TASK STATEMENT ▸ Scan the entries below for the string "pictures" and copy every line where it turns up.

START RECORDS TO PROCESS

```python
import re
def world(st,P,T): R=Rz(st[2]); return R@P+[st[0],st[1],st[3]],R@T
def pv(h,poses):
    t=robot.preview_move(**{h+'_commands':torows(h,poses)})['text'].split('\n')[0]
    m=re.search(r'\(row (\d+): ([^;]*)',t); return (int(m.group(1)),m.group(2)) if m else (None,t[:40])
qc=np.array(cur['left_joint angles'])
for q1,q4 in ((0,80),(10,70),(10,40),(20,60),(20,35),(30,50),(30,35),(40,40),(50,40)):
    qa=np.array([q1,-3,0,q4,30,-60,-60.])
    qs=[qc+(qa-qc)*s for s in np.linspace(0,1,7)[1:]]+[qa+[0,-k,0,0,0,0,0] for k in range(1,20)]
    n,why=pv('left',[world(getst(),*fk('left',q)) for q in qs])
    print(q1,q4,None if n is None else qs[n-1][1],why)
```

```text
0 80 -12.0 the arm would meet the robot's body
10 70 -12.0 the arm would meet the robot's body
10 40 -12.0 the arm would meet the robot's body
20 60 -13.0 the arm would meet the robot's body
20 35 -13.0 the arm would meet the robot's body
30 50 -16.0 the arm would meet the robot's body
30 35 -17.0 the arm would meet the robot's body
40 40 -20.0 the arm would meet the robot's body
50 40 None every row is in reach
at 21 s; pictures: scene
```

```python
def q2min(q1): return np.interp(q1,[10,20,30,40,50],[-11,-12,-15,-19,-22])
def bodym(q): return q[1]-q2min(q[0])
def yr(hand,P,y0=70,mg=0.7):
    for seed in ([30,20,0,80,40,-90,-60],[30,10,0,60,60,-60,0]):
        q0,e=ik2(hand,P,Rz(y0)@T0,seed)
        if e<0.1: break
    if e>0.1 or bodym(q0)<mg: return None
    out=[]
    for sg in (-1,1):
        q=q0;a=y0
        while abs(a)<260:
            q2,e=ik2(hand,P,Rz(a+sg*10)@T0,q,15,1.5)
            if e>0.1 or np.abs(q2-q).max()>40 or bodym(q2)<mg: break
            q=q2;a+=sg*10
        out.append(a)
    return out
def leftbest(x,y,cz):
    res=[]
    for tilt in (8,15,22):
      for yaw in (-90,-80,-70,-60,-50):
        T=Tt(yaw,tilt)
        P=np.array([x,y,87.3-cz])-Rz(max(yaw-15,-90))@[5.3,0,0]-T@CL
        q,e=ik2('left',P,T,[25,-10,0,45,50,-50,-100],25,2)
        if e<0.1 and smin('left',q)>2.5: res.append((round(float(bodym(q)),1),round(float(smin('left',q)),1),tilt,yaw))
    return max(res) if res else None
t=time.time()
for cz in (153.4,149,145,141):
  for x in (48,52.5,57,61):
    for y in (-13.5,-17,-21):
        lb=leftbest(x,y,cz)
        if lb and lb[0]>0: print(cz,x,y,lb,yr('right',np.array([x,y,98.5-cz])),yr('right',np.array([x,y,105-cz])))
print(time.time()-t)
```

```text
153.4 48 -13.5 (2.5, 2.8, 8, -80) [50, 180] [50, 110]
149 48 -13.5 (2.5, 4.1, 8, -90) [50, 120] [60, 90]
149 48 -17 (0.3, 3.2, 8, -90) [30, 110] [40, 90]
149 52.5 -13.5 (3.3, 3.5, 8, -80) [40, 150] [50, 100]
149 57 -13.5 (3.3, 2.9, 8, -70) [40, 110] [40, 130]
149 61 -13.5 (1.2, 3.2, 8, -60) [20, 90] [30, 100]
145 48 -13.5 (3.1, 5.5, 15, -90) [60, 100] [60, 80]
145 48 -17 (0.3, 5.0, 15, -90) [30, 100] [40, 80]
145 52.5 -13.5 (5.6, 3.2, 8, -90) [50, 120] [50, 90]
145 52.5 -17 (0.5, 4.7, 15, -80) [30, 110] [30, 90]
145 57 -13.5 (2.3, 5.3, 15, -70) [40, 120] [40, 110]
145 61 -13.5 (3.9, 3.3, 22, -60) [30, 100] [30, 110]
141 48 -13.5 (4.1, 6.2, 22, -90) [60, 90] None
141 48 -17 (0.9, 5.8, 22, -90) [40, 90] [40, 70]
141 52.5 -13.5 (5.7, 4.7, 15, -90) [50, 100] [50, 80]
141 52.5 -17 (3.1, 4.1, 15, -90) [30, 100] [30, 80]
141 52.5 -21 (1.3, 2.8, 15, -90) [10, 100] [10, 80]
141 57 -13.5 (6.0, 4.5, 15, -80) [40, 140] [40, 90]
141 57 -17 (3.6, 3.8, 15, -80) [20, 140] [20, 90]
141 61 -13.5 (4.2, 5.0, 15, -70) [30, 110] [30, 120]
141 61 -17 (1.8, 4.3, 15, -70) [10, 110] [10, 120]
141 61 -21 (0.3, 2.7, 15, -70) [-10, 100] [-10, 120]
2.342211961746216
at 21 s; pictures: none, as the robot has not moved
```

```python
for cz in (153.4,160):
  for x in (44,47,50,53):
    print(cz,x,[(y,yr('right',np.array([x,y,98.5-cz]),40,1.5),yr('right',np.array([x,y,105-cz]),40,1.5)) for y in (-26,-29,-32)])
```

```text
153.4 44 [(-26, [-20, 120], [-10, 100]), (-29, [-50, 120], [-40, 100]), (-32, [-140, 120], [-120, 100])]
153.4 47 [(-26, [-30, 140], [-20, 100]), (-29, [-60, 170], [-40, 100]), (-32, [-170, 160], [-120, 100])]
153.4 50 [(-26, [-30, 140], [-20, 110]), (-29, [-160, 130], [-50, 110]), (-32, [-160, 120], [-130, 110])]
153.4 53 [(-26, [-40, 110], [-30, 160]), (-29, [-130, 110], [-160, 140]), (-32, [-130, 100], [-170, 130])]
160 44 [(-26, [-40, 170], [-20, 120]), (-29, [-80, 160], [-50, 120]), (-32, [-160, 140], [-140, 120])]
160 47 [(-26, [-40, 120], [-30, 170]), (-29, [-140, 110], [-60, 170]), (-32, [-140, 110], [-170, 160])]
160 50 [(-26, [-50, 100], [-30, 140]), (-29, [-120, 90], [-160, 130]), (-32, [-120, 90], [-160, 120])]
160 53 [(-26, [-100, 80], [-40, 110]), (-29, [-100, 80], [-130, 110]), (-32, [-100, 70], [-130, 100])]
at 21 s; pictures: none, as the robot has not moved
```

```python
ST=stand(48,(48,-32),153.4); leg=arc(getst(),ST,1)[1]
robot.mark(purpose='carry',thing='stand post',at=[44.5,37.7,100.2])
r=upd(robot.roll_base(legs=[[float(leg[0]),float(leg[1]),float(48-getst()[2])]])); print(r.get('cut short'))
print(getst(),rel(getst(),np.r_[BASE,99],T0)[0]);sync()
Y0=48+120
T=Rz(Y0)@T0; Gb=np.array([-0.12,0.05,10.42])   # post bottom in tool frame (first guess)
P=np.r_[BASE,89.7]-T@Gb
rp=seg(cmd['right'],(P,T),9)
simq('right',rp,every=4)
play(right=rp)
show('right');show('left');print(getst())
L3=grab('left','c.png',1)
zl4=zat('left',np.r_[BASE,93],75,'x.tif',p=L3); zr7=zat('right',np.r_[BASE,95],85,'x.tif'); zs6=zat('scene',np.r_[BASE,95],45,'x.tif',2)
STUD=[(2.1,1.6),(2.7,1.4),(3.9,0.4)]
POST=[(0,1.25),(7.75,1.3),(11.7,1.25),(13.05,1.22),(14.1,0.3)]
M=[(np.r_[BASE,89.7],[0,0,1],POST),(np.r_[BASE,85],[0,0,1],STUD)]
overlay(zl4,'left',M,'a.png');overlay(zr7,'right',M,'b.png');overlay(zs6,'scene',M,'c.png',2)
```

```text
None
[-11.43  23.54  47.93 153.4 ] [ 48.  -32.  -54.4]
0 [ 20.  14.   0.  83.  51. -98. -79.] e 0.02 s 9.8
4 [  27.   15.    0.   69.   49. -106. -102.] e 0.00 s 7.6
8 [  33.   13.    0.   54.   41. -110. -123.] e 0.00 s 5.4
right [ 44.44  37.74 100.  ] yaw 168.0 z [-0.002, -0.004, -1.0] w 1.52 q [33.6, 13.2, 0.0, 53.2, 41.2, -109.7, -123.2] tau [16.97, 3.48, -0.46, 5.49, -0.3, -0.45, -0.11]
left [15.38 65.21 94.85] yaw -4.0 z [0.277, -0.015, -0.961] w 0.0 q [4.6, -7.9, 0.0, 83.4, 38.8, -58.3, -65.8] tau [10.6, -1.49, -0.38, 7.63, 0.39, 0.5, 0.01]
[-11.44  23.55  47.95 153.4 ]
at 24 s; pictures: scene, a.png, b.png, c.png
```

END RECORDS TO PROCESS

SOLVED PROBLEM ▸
at 21 s; pictures: scene
at 21 s; pictures: none, as the robot has not moved
at 21 s; pictures: none, as the robot has not moved
at 24 s; pictures: scene, a.png, b.png, c.png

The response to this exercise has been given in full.